Da qualche tempo sul carcere italiano è calato un silenzio refrattario all’impegno dell’ascolto, una indifferenza che genera un trascinamento lontano dal dolore  e dalla sofferenza, come se dialogare sulla umanizzazione della pena fosse diventato un atto di lassismo politico e istituzionale.

Eppure il carcere è luogo deputato alla elaborazione della pena, della colpa, dove l’uomo della pena nel tempo non sarà più l’uomo della condanna; ma quale uomo potrà diventare in una condizione di perenne disagio, costretto fino alle ginocchia nel proprio malessere, e in quello dell’altro?

Un tempo il dentro e il fuori interagivano, riuscendo a edificare ponti di socializzazione, attraverso una capacità di coinvolgimento partecipativo da parte del personale penitenziario, con impegno da parte di quel volontariato solidale perché costruttivo, basato sulla fatica dialogica e comportamentale, e con una interazione proficua e necessaria con la società tutta.

Perfino a chi disconosce la  funzione del carcere e l’utilità della pena, non può sfuggire il valore educativo del lavoro, che la stessa Costituzione pone a fondamento del nostro Stato Repubblicano: senza occasioni di lavoro, senza l’acquisizione di strumenti formativi  professionali, il carcere come istituzione non può raggiungere gli obiettivi che gli sono richiesti, gli scopi per cui esiste nella sua utilità sociale.

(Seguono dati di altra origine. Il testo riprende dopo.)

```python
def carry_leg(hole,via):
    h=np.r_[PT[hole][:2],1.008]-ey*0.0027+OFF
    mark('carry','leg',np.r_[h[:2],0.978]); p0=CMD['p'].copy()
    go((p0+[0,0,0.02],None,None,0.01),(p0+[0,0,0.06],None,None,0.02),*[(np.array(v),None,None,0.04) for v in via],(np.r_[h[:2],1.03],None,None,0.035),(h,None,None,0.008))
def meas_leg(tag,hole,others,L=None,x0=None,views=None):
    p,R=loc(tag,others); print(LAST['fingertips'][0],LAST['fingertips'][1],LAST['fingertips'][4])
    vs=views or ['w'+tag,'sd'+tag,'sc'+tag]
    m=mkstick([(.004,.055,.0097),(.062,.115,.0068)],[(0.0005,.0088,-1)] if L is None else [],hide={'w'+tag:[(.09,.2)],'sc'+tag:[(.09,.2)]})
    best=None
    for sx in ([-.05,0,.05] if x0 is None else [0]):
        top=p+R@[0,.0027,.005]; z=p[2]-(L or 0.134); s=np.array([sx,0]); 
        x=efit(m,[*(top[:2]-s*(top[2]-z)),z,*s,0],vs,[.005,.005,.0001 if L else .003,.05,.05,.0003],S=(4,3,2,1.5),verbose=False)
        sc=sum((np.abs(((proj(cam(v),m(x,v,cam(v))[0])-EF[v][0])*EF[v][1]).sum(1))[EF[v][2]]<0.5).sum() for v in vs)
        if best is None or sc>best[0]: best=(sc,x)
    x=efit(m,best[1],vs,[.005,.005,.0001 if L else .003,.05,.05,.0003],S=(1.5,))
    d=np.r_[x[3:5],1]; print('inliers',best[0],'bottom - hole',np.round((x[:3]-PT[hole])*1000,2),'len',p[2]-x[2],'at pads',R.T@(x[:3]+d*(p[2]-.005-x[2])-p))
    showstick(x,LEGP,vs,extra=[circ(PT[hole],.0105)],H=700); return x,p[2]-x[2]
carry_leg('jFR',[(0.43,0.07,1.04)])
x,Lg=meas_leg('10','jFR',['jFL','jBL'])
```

In questa inquietante insicurezza, che spinge a richiedere maggiori tutele e garanzie per le vittime e i cittadini onesti, forse è proprio questo il momento di ripensare non all’abolizione della Riforma Penitenziaria, non a rendere nuovamente invisibili uomini che hanno saputo ravvedersi e tornare ad essere parte viva del consorzio sociale. É necessario ripensare un carcere dove esistano veramente tempi e modi di ristrutturazione educativa, rifacendo per davvero i conti con la metà della popolazione detenuta non italiana, con un buon altro quarto di tossicodipendenti, mentre la rimanenza è quella criminalità che ben conosciamo.

Riforme e innovazioni non sono istituti-totem da imbalsamare, ma vista prospettica per rispondere efficacemente alla richieste della collettività, che si duole di una recidiva che permane un mostro a due facce: una dimostra che la pena non aiuta a migliorare le persone, l’altra che il carcere non si riappropria della funzione di salvaguardia della comunità.

Altro che ammazzare la speranza annullando la legge Gozzini, è urgente trasformare l’ozio e un tempo pericolosamente bloccato in occasioni di lavoro e abitudine alla fatica progettuale, affinché il rispetto per la dignità personale divenga qualcosa da guadagnarsi durante l’arco della condanna, proprio perché quella speranza di essere uomini  migliori dipenderà dal lavoro che ognuno di noi sarà disponibile a fare con se stesso.